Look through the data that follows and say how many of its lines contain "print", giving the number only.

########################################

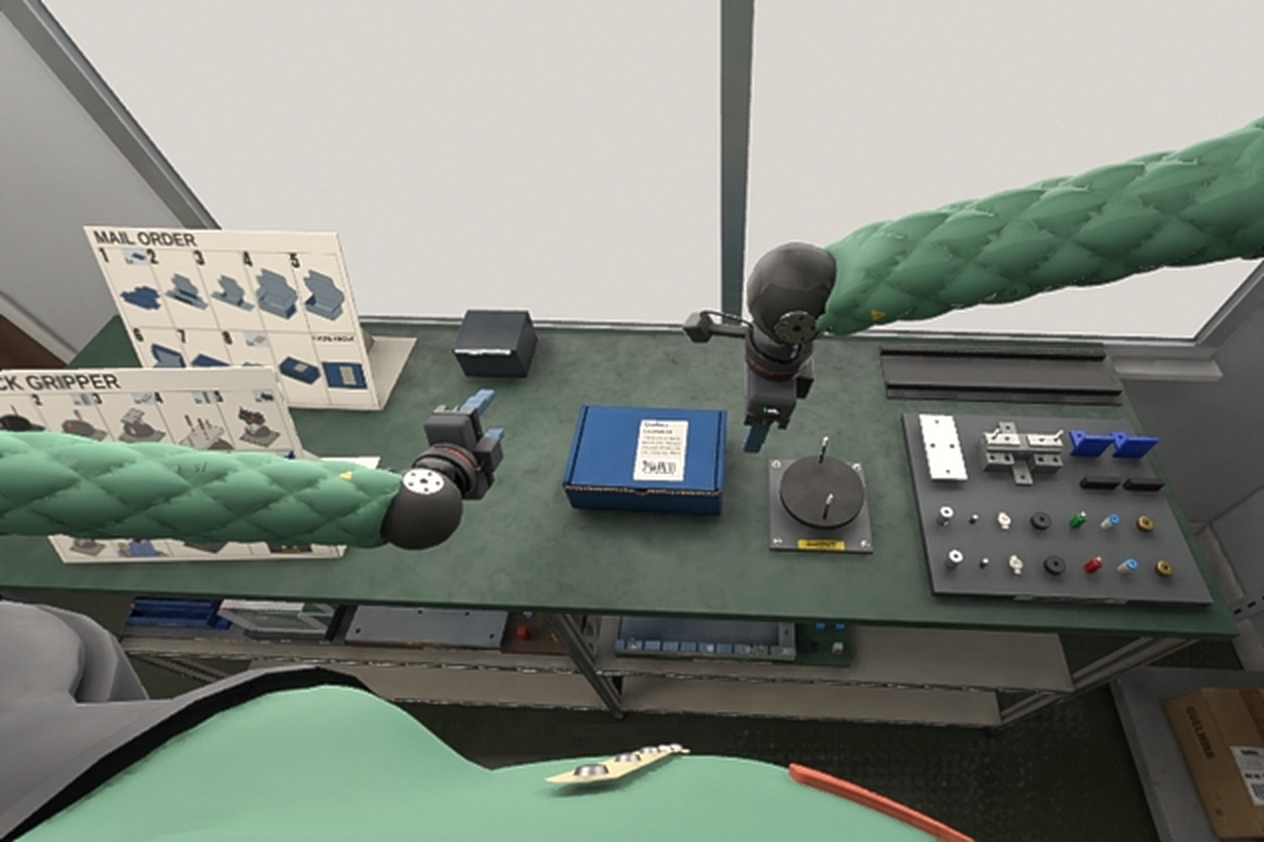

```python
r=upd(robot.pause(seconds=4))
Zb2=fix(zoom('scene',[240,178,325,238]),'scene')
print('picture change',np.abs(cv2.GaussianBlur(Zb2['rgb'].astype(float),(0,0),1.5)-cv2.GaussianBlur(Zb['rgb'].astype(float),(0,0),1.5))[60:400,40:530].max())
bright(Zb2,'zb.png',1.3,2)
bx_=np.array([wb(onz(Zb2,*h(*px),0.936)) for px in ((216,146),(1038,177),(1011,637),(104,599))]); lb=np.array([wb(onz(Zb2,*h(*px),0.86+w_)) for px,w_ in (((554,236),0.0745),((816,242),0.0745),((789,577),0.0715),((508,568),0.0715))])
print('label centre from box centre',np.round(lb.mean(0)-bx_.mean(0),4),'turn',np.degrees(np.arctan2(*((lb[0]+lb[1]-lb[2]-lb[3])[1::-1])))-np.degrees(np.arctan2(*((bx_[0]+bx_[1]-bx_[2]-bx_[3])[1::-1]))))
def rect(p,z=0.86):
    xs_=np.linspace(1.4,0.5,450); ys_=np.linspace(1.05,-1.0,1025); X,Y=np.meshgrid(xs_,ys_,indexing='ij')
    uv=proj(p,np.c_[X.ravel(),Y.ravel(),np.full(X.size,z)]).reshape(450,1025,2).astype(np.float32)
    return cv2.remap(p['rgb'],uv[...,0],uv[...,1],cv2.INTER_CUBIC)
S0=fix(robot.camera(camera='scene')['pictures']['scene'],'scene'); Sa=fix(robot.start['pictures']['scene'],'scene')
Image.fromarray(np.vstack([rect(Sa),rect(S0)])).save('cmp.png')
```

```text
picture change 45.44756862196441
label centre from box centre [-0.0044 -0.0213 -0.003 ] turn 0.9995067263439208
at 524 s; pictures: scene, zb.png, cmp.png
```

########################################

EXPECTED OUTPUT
2